Il tempo è galantuomo. Si dice così credo quando finalmente i fatti sostituiscono i chiacchiericci e le malignità.Solo una settimana fa la Corte dei Conti con una relazione e una delibera si è espressa negativamente sulla Quadrilatero, la notizia è rilevante visto che critica gli stessi punti che avevamo osare contestare a suo tempo, ma incredibilmente non ha trovato spazio nelle pagine dei giornali locali (chissà perché), con il risultato che i cittadini non conoscono gli sviluppi di una questione che ha di fatto permesso alla destra di amministrare la città per la prima volta nella storia falconarese.
Ma il tempo è galantuomo e, volendo usare un'altro luogo comune, tutti i nodi vengono al pettine. E la cosa mi da delle belle soddisfazioni. Oggi sulle locandine del Resto del Carlino fuori dalle edicole, un titolo ha alimentato la curiosità di molti lettori: "Recanatini candidato sindaco* a Polverigi". Qualcuno avrà pensato rabbrividendo che l'ex sindaco di Falconara ci riprova, ma la cosa interessante è che ci riprova con il PDL di Berlusconi e Brandoni.
Finalmente la maschera viene giù. Da sindaco della Margherita di Falconara a candidato della destra populista il passo sembra breve. Eppure mi ricordo molto bene le alzate di scudi degli ex democristiani e diessini falconaresi a difesa di Recanatini, veramente ricordo anche l'atteggiamento del PRC di Falconara ed ora mi domando come avranno preso la notizia. Una notizia che è una sorpresa ma fino ad un certo punto, infatti più di una volta si erano notati allora certi ammiccamenti che non facevano presagire niente di buono. Domanda: non era meglio dichiarare di aver sbagliato candidato evitando di perdere la faccia e la città?
Un altro sassolino dalla scarpa che mi tolgo. Magra soddisfazione dirà qualcuno. Sempre meglio che avere rimorsi aggiungo io.
*12 maggio 2009
Errata Corrige: Ebbene si ho preso un abbaglio, Recanatini non è candidato alla poltrona di sindaco di Polverigi ma semplicemente a quella di consigliere comunale. Sono stato tratto in errore dalla locandina del giornale e me ne scuso. Ma questo errore di poltrona non cambia di una virgola le considerazioni sopra esposte, perchè se è vero che la poltrona è meno prestigiosa, la coalizione rimane quella della destra, e testimonia la facilità con cui il candidato si sposta da una parte all'altra.

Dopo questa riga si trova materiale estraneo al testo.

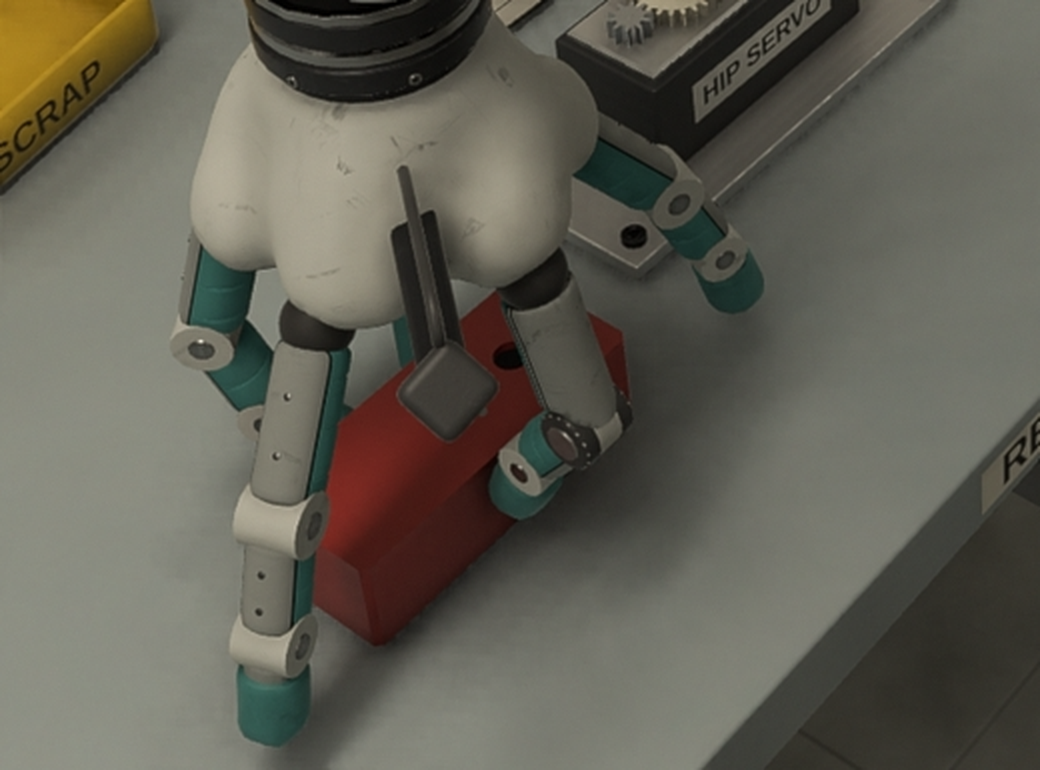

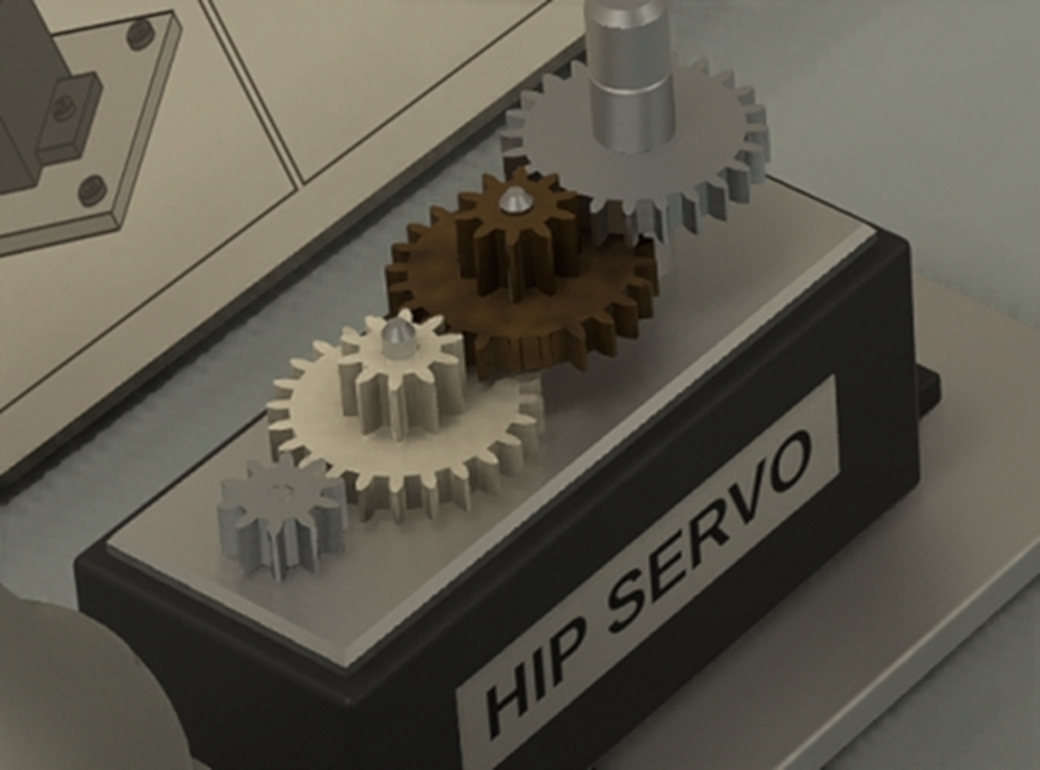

Caro Claudio, ieri mattina, vedendo la locandina di cui parli, ho emesso il mio solito ghigno. No, infatti, non c'era nulla da sorprendersi rispetto a tale candidatura, che disvela il volto dell'opportunismo: vero tarlo della politica italiana, globale e locale.
RispondiEliminaMa si sa, ci si è talmente abituati a tali operazioni che la cosa avrà incuriosito ben pochi.
Beh anche a me a fatto sorridere... Ma quando si ha una poltrona difficilmente si lascia benvolentieri.
RispondiEliminaComunque, mi pare che Recanatini si sia candidato come consigliere comunale nella liste del PDL e non come sindaco.
Ma la sua figura l'ha fatta lo stesso!
Paolo B.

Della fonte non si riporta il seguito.